Teaching to Musical/Rhythmic Intelligences
The module discussed the fact that this type of learner needs music for a learning environment. What are some practical ways of applying this in a classroom setting?
Playing music in the background may work for a few students, but once when I tried it, some of the students asked me to turn it off because it bothered them. Another time, I allowed a student to listen to his own music (privately on a CD player--this was before the ipod) while he was writing an essay in class. Ironically, I was unable to use that time to grade papers as I usually do because I found the music too distracting (yes, I could hear it despite the fact that he was several rows away from where I sat).
Obviously, I need help in developing ways to teach to this type of intelligence.
The music can be used prior to the class starting or break times. It doesn't have to be played during the actual class sessions. This way the music will not disrupt their thought process. Also, keep in mind individuals that have as one of their dominant intelligences music don't necessarily care about music in total. Musical people like sequence and order in their lives. So you are appealing to the musical intelligence when you are organized and have a clear sequence of instruction in place for the student. Just as music has to follow a sequence and order so does musical intelligence learners.
Any additional question on this please let me know.
I find that playing classical music softly works.

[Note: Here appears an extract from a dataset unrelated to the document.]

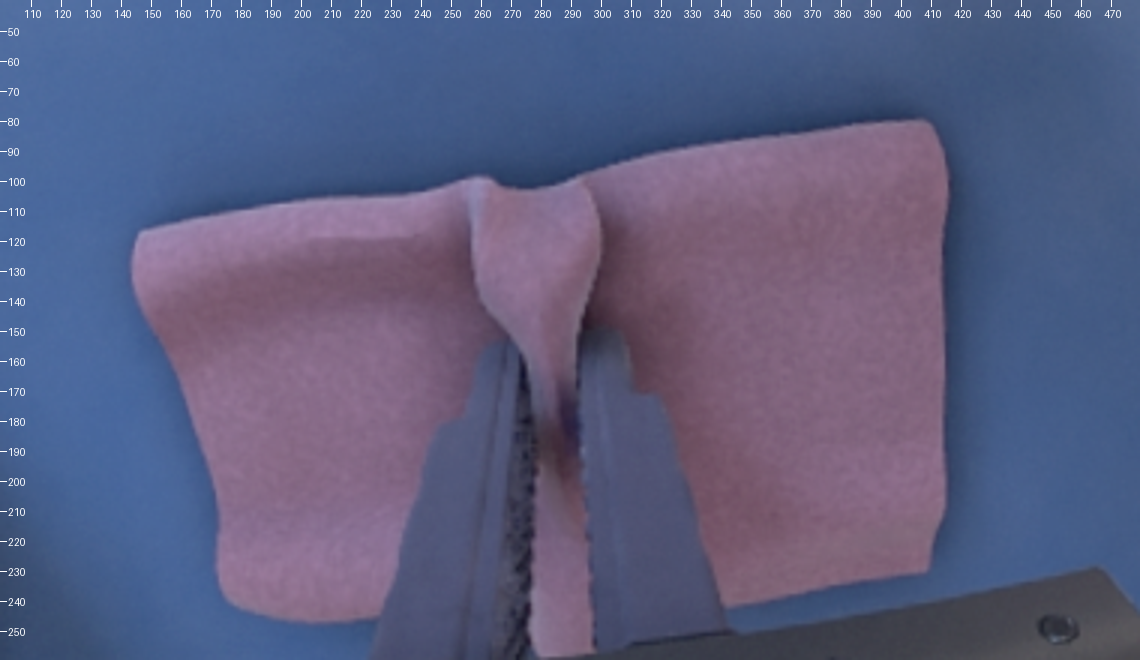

Remember this is also a rhythmic intelligence. One way I have found to relate to these type of learners is encouraging them to retain and study based on this intelligence. Our brains easily remember songs, patterns and I have had several students create songs, jingles to remember quiz and test info.

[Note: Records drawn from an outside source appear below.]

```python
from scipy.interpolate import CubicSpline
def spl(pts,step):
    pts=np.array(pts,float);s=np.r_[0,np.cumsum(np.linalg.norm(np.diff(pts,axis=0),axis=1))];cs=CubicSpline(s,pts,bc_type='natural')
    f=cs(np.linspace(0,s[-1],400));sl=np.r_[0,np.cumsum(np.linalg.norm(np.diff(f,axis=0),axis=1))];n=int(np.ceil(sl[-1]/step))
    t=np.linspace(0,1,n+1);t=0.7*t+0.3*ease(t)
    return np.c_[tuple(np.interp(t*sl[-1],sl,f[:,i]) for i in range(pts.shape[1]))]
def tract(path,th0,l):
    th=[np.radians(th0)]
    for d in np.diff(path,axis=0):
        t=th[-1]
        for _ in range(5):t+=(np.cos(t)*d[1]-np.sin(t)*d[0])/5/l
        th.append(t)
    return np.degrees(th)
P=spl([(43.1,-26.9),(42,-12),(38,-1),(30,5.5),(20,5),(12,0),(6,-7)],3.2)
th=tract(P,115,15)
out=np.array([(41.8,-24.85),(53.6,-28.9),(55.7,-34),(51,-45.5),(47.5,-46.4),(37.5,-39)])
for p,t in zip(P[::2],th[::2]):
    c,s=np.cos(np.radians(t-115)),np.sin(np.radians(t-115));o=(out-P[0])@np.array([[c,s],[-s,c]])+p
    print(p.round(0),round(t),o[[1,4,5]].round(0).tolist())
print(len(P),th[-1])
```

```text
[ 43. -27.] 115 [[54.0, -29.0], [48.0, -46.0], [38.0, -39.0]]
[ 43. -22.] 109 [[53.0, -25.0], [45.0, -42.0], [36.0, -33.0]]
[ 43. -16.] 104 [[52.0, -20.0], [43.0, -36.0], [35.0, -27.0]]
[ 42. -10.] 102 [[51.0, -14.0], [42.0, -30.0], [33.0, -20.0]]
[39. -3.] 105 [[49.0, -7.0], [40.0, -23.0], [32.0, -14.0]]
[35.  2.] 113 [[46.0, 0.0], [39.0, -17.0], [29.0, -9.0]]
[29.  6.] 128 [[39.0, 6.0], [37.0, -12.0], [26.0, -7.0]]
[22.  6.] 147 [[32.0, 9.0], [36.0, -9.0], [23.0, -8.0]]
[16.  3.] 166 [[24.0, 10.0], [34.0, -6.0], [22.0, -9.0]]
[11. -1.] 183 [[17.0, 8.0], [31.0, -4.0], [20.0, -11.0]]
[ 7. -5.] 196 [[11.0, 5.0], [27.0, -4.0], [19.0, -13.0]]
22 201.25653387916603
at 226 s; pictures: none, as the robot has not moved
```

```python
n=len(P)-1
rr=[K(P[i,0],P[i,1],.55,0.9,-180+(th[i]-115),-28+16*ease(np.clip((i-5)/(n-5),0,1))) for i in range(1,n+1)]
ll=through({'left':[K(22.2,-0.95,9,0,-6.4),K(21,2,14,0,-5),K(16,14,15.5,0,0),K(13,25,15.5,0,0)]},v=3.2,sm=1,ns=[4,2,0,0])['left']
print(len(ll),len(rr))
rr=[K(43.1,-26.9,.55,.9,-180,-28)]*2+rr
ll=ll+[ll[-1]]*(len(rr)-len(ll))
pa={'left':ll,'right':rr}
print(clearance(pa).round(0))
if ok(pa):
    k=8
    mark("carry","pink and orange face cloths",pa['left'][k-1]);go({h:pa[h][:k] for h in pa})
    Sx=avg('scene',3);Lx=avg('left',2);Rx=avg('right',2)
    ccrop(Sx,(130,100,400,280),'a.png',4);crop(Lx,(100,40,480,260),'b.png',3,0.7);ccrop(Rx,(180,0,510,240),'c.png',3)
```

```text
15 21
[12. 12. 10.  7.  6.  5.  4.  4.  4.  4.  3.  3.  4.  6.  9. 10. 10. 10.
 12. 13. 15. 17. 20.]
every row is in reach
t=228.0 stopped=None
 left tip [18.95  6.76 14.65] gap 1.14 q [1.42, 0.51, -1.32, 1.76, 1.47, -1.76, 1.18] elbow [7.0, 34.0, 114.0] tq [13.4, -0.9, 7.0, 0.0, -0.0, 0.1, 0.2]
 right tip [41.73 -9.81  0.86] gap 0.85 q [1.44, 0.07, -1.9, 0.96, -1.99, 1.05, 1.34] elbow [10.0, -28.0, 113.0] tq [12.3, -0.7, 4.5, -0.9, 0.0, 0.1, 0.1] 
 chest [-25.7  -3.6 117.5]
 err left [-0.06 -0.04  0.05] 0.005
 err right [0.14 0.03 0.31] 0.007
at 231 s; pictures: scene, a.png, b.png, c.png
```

For these type of learners, how lessons sound and how effectively a teacher lectures are also key, as these individuals are likely to be auditory learners as well.
Good point about the learners that like to see sequence and rhythm to content they are learning. This is part of the connection part of learning for students. Through songs and patterns they can increase their retention of content.
I think it may be the type of music.Also the age of the listener.It is a personal taste.I play jazz,because the relaxing effect.You will have some complainers.Finding the station with more options seem to work.Most of the time they ask for music.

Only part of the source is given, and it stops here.